The outplacement firm reported that the government category led for March job cuts at 36,044, including 10,000 reductions in the Veterans Affairs department and 24,000 cuts to the U.S. Army. This marked the highest monthly total for government since the 54,182 reductions in September 2011.

Government was followed in March by technology with 14,224 reductions and retail with 5,397. Other notable March cuts were announced in education at 3,464, healthcare at 3,405, entertainment at 3,030 and media at 2,246. 

Disney Wins Proxy Battle

Disney this week survived a serious proxy challenge after activist investors pushed for changes including a proposal to place the theme park and media giant’s property holdings into a real estate investment trust.

Preliminary results showed 94% of Disney shareholders voted to reelect the company’s full 12-member board of directors, backing CEO Robert Iger in fending off challenges from Trian Partners and Blackwells Capital. Both nominated their own slates of new directors, and analysts said a victory by either could have significantly altered Iger’s future decision-making and succession plans.
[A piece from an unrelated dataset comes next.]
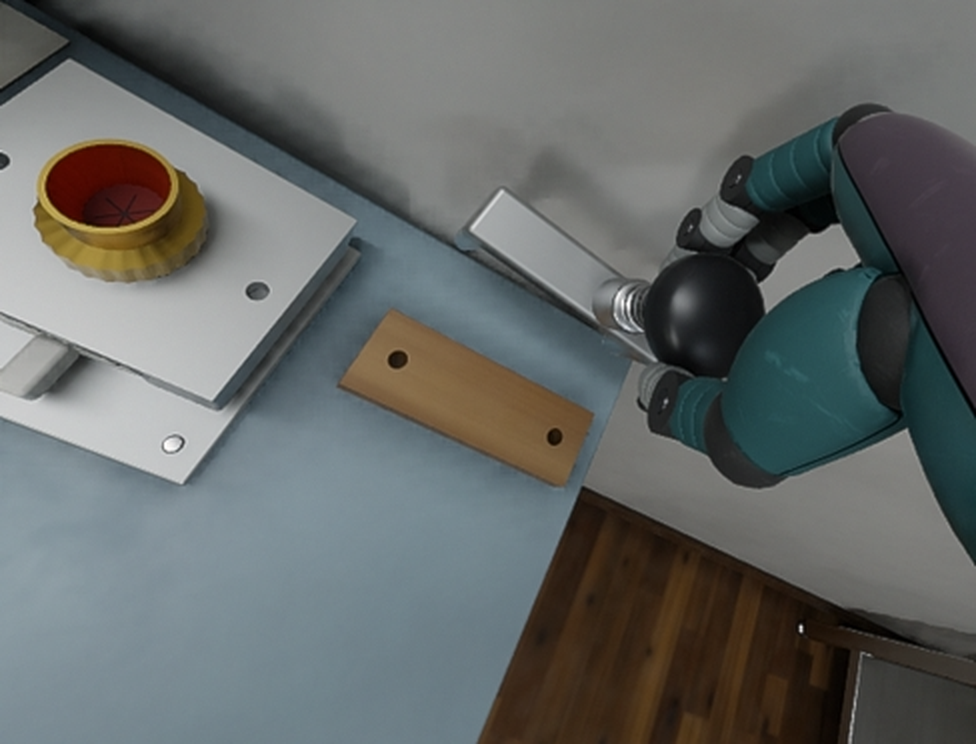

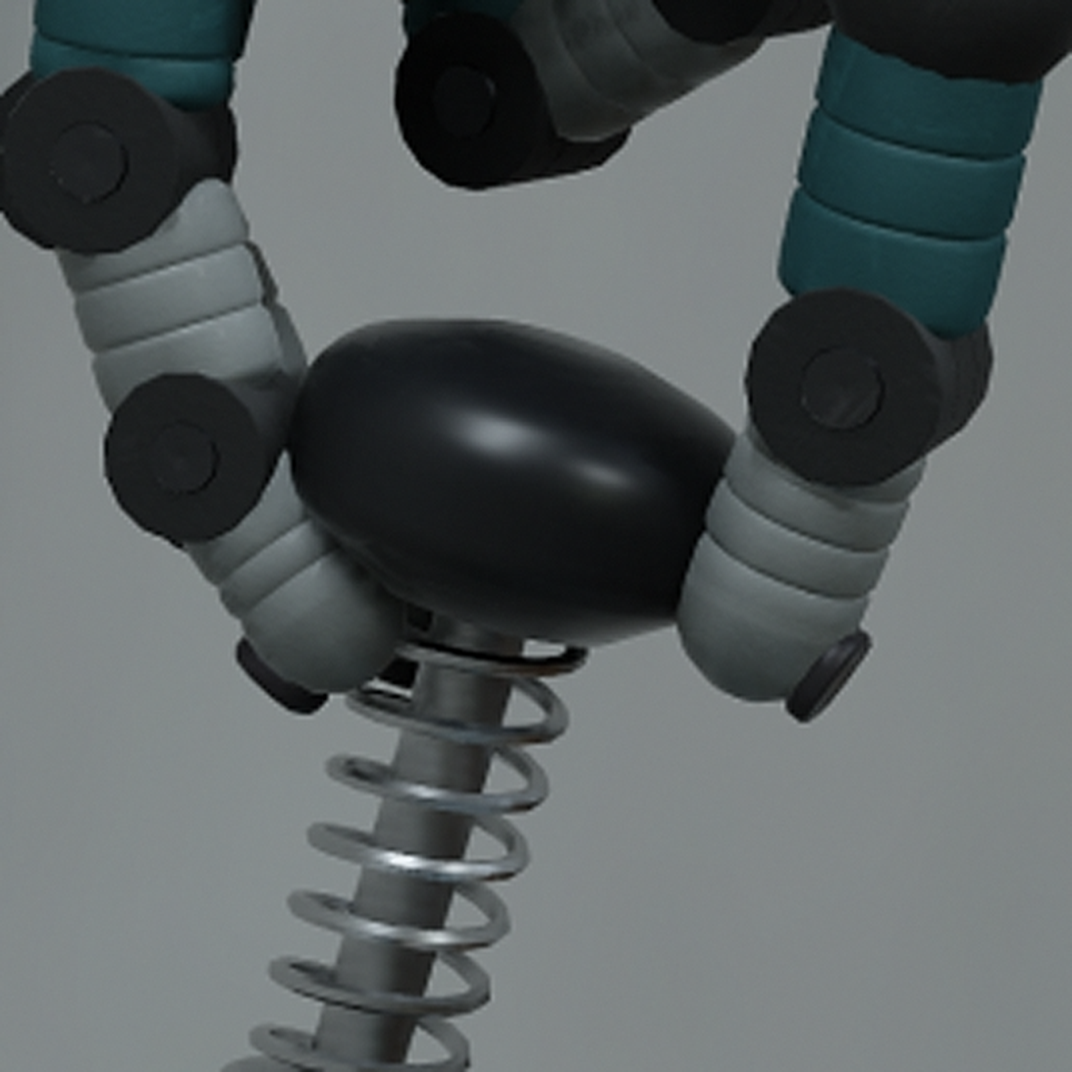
Trian Partners, led by Nelson Peltz, had called for changes including speeding up the CEO succession process, bringing executive pay more in line with company performance, and revising streaming profit margin targets to levels closer to rival Netflix.

Blackwells Capital, led by Jason Aintabi, sought similar shifts and also called on Disney to spin off its owned properties into a separate REIT, which it could then leverage for cash. Disney owns real estate including offices, production studios, hotels, retail centers and the land that holds its global theme parks. The company has announced plans to invest $60 billion in park and cruise-related developments over the next decade.

In a statement issued after the company’s annual shareholder meeting, Iger said Disney leaders were “eager to focus 100% of our attention” on priorities including growing stock value “with the distracting proxy contest now behind us.” Board Chairman Mark Parker joined Iger in thanking shareholders for their confidence in current leadership “particularly during this period of great change in the broader entertainment industry.” 

Unemployment Claims Edge Higher

Initial U.S. claims for unemployment insurance totaled 221,000 for the week ended March 30, rising 9,000 from the prior week’s revised level after posting declines for much of the past month, the Labor Department reported.

The four-week moving average for initial claims was 214,250, rising 2,750 from the previous week as weekly claims generally have hovered between 200,000 and 250,000 for most of the past year, low by historical standards.

Continued claims in all programs, tracked on a more delayed basis, totaled about 2 million for the week ended March 16, up 1,035 from the prior week and also higher than the 1.9 million for the comparable week of 2023.

Analysts at Oxford Economics said data showed initial claims reaching their highest level since late January but remaining below levels that would signal a significant weakening of labor conditions. Oxford Lead US Economist Nancy Vanden Houten said continued claims have edged lower since mid-March, aided in part by a slowdown in California after that state’s claims jumped earlier in the month.